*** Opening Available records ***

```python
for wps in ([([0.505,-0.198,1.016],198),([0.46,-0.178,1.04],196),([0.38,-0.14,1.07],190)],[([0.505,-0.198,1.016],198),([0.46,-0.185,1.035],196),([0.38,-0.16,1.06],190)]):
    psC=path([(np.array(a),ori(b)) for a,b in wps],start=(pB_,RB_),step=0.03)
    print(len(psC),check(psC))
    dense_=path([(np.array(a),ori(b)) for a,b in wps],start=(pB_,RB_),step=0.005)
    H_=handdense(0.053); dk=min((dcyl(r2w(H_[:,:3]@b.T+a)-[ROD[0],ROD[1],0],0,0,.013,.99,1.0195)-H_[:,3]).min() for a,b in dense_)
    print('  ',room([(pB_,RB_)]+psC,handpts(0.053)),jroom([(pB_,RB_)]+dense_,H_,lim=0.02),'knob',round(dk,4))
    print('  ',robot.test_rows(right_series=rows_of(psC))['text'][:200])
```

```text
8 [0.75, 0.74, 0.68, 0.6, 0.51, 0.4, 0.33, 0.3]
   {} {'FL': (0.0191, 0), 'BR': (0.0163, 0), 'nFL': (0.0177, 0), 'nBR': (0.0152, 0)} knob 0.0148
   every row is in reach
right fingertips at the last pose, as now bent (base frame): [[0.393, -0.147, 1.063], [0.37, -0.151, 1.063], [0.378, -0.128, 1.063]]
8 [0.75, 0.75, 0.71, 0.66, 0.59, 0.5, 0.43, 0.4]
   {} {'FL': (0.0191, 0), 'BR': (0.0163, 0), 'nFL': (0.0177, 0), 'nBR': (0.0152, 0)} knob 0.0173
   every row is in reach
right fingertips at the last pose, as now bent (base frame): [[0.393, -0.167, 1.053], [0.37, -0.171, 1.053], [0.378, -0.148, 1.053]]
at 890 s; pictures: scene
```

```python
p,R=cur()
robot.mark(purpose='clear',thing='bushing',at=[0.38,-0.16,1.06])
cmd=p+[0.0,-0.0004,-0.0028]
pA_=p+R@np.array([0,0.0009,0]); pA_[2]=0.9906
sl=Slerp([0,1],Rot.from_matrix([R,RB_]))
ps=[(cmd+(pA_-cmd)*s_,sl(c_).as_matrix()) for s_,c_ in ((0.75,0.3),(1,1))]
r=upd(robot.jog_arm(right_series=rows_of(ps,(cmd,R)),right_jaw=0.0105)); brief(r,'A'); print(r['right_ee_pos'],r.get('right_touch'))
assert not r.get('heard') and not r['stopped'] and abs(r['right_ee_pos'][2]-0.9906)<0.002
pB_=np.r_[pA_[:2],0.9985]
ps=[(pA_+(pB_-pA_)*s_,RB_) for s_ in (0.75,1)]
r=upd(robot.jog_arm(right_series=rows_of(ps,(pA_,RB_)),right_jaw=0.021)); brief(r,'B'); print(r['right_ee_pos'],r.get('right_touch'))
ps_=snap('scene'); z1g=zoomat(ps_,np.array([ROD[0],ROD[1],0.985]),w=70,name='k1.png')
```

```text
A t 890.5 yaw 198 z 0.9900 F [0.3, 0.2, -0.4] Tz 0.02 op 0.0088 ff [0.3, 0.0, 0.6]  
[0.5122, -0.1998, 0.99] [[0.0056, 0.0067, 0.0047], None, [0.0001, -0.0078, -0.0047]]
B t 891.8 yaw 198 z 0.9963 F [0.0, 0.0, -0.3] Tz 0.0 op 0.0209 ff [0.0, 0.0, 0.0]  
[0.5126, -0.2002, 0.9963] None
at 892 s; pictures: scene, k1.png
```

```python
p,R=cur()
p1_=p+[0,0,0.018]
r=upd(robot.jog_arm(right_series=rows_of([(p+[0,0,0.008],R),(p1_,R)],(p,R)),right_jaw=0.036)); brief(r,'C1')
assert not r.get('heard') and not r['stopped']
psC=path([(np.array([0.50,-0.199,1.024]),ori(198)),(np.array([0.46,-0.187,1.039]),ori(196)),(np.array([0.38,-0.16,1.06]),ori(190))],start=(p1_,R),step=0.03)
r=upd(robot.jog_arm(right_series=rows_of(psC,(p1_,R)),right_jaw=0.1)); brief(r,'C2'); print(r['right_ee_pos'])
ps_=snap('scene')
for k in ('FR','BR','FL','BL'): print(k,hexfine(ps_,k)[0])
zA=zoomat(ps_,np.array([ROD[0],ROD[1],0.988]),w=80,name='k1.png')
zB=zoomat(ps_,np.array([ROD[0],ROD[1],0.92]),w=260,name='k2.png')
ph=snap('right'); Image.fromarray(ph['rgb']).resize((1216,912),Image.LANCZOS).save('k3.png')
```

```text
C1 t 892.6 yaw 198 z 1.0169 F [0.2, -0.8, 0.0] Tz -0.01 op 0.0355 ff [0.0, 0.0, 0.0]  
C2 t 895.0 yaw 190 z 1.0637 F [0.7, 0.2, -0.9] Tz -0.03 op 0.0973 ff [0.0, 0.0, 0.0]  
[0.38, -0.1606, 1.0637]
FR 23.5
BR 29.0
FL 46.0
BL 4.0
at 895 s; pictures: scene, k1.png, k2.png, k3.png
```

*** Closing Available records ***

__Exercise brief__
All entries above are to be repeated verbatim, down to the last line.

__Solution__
```python
for wps in ([([0.505,-0.198,1.016],198),([0.46,-0.178,1.04],196),([0.38,-0.14,1.07],190)],[([0.505,-0.198,1.016],198),([0.46,-0.185,1.035],196),([0.38,-0.16,1.06],190)]):
    psC=path([(np.array(a),ori(b)) for a,b in wps],start=(pB_,RB_),step=0.03)
    print(len(psC),check(psC))
    dense_=path([(np.array(a),ori(b)) for a,b in wps],start=(pB_,RB_),step=0.005)
    H_=handdense(0.053); dk=min((dcyl(r2w(H_[:,:3]@b.T+a)-[ROD[0],ROD[1],0],0,0,.013,.99,1.0195)-H_[:,3]).min() for a,b in dense_)
    print('  ',room([(pB_,RB_)]+psC,handpts(0.053)),jroom([(pB_,RB_)]+dense_,H_,lim=0.02),'knob',round(dk,4))
    print('  ',robot.test_rows(right_series=rows_of(psC))['text'][:200])
```

```text
8 [0.75, 0.74, 0.68, 0.6, 0.51, 0.4, 0.33, 0.3]
   {} {'FL': (0.0191, 0), 'BR': (0.0163, 0), 'nFL': (0.0177, 0), 'nBR': (0.0152, 0)} knob 0.0148
   every row is in reach
right fingertips at the last pose, as now bent (base frame): [[0.393, -0.147, 1.063], [0.37, -0.151, 1.063], [0.378, -0.128, 1.063]]
8 [0.75, 0.75, 0.71, 0.66, 0.59, 0.5, 0.43, 0.4]
   {} {'FL': (0.0191, 0), 'BR': (0.0163, 0), 'nFL': (0.0177, 0), 'nBR': (0.0152, 0)} knob 0.0173
   every row is in reach
right fingertips at the last pose, as now bent (base frame): [[0.393, -0.167, 1.053], [0.37, -0.171, 1.053], [0.378, -0.148, 1.053]]
at 890 s; pictures: scene
```

```python
p,R=cur()
robot.mark(purpose='clear',thing='bushing',at=[0.38,-0.16,1.06])
cmd=p+[0.0,-0.0004,-0.0028]
pA_=p+R@np.array([0,0.0009,0]); pA_[2]=0.9906
sl=Slerp([0,1],Rot.from_matrix([R,RB_]))
ps=[(cmd+(pA_-cmd)*s_,sl(c_).as_matrix()) for s_,c_ in ((0.75,0.3),(1,1))]
r=upd(robot.jog_arm(right_series=rows_of(ps,(cmd,R)),right_jaw=0.0105)); brief(r,'A'); print(r['right_ee_pos'],r.get('right_touch'))
assert not r.get('heard') and not r['stopped'] and abs(r['right_ee_pos'][2]-0.9906)<0.002
pB_=np.r_[pA_[:2],0.9985]
ps=[(pA_+(pB_-pA_)*s_,RB_) for s_ in (0.75,1)]
r=upd(robot.jog_arm(right_series=rows_of(ps,(pA_,RB_)),right_jaw=0.021)); brief(r,'B'); print(r['right_ee_pos'],r.get('right_touch'))
ps_=snap('scene'); z1g=zoomat(ps_,np.array([ROD[0],ROD[1],0.985]),w=70,name='k1.png')
```

```text
A t 890.5 yaw 198 z 0.9900 F [0.3, 0.2, -0.4] Tz 0.02 op 0.0088 ff [0.3, 0.0, 0.6]  
[0.5122, -0.1998, 0.99] [[0.0056, 0.0067, 0.0047], None, [0.0001, -0.0078, -0.0047]]
B t 891.8 yaw 198 z 0.9963 F [0.0, 0.0, -0.3] Tz 0.0 op 0.0209 ff [0.0, 0.0, 0.0]  
[0.5126, -0.2002, 0.9963] None
at 892 s; pictures: scene, k1.png
```

```python
p,R=cur()
p1_=p+[0,0,0.018]
r=upd(robot.jog_arm(right_series=rows_of([(p+[0,0,0.008],R),(p1_,R)],(p,R)),right_jaw=0.036)); brief(r,'C1')
assert not r.get('heard') and not r['stopped']
psC=path([(np.array([0.50,-0.199,1.024]),ori(198)),(np.array([0.46,-0.187,1.039]),ori(196)),(np.array([0.38,-0.16,1.06]),ori(190))],start=(p1_,R),step=0.03)
r=upd(robot.jog_arm(right_series=rows_of(psC,(p1_,R)),right_jaw=0.1)); brief(r,'C2'); print(r['right_ee_pos'])
ps_=snap('scene')
for k in ('FR','BR','FL','BL'): print(k,hexfine(ps_,k)[0])
zA=zoomat(ps_,np.array([ROD[0],ROD[1],0.988]),w=80,name='k1.png')
zB=zoomat(ps_,np.array([ROD[0],ROD[1],0.92]),w=260,name='k2.png')
ph=snap('right'); Image.fromarray(ph['rgb']).resize((1216,912),Image.LANCZOS).save('k3.png')
```

```text
C1 t 892.6 yaw 198 z 1.0169 F [0.2, -0.8, 0.0] Tz -0.01 op 0.0355 ff [0.0, 0.0, 0.0]  
C2 t 895.0 yaw 190 z 1.0637 F [0.7, 0.2, -0.9] Tz -0.03 op 0.0973 ff [0.0, 0.0, 0.0]  
[0.38, -0.1606, 1.0637]
FR 23.5
BR 29.0
FL 46.0
BL 4.0
at 895 s; pictures: scene, k1.png, k2.png, k3.png
```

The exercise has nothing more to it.